Предводитель клана бросил на меня пытливый взгляд и сказал, как отрезал:
— Глупости! Если есть дар — ты сможешь им управлять сознательно. Без всяких там… эмоций, — он явно передразнил мое замешательство. — К третьей утренней склянке чтоб был у меня, начнем разбираться с твоими способностями. А сейчас брысь отсюда, у меня осталось совсем мало времени перед началом занятия.

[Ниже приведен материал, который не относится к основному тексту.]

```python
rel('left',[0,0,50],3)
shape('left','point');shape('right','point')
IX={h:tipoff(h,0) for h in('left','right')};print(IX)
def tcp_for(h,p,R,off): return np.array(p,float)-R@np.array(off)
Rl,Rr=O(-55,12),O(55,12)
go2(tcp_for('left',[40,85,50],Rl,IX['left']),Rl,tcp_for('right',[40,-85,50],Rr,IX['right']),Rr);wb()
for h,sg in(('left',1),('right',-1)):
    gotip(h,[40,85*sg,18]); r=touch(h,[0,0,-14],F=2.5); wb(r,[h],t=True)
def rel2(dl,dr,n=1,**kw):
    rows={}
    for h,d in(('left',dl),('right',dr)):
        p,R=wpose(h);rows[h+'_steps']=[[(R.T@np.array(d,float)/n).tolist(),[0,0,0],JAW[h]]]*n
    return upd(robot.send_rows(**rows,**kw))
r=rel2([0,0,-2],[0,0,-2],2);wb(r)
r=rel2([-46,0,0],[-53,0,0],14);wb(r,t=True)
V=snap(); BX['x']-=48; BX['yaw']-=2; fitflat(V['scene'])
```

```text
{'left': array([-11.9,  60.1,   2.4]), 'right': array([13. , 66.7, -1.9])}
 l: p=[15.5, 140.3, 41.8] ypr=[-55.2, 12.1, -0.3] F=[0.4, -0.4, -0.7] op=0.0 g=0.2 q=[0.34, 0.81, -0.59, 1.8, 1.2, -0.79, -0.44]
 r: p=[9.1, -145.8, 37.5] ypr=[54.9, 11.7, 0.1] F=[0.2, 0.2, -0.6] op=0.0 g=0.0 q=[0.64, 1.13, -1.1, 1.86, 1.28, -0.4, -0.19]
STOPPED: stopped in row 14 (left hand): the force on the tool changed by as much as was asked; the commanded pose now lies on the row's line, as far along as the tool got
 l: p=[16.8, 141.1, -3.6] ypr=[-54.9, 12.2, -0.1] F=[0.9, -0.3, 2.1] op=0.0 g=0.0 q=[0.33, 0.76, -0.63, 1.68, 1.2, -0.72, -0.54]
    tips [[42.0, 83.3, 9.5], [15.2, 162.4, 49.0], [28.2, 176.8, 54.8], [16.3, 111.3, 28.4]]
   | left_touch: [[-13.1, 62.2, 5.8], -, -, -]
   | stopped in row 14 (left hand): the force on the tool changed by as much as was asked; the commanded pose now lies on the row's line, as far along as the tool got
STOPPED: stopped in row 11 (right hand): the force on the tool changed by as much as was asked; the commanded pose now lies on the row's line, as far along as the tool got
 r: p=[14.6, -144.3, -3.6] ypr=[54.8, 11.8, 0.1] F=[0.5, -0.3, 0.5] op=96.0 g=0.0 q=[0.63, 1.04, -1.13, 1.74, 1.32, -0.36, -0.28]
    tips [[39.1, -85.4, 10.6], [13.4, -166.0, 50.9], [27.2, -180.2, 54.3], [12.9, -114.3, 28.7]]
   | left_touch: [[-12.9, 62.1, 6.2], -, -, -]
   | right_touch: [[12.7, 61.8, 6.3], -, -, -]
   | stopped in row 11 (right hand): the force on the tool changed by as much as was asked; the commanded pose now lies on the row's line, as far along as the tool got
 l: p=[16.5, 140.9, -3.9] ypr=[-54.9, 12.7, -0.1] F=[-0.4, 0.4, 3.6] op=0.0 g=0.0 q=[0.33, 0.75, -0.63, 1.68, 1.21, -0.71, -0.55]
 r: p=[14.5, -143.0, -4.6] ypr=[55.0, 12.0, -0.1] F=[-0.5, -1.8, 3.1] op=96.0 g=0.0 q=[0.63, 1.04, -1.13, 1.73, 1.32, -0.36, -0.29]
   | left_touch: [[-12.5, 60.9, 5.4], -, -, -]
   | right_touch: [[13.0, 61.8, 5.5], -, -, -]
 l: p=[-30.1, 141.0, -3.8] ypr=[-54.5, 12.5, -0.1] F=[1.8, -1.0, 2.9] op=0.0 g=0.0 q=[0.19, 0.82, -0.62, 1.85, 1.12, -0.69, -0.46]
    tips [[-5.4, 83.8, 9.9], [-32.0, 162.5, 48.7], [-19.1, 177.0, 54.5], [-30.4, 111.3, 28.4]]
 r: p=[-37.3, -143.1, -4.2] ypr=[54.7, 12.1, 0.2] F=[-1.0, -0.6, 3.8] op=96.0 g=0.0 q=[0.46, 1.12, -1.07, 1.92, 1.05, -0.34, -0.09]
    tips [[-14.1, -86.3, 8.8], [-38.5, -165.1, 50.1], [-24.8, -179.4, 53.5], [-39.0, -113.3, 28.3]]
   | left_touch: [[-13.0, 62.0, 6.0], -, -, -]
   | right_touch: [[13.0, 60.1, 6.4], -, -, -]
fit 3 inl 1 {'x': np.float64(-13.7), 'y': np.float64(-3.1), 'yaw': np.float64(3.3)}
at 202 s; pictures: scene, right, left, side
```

И скажи Невену, что я поручаю тебя ему, пусть помогает осваиваться, — и он снова откинулся на спинку кресла, закрыл глаза и максимально расслабился. Медитировал, что ли?
А я, послушно перебирая ногами, вымелся в коридор, и только тут меня отпустило. Да так отпустило, что пришлось к стенке привалиться — аж шатнуло, а с плеч словно камень свалился. Вот ведь чертов дед! И мне к нему каждый день ходить, пока лекарем не стану, что ли? И каждый день чувствовать себя так, точно всю ночь клетчатку грузил?
— Эй, дикий, с тобой все в порядке?
Я дернулся и отлепился от стены.
Интересно, она под дверями ждала?
Я опять обреченно и молча на нее уставился — все-таки Рада была фантастически красива, а я никогда не умел толком вести беседы с женщинами.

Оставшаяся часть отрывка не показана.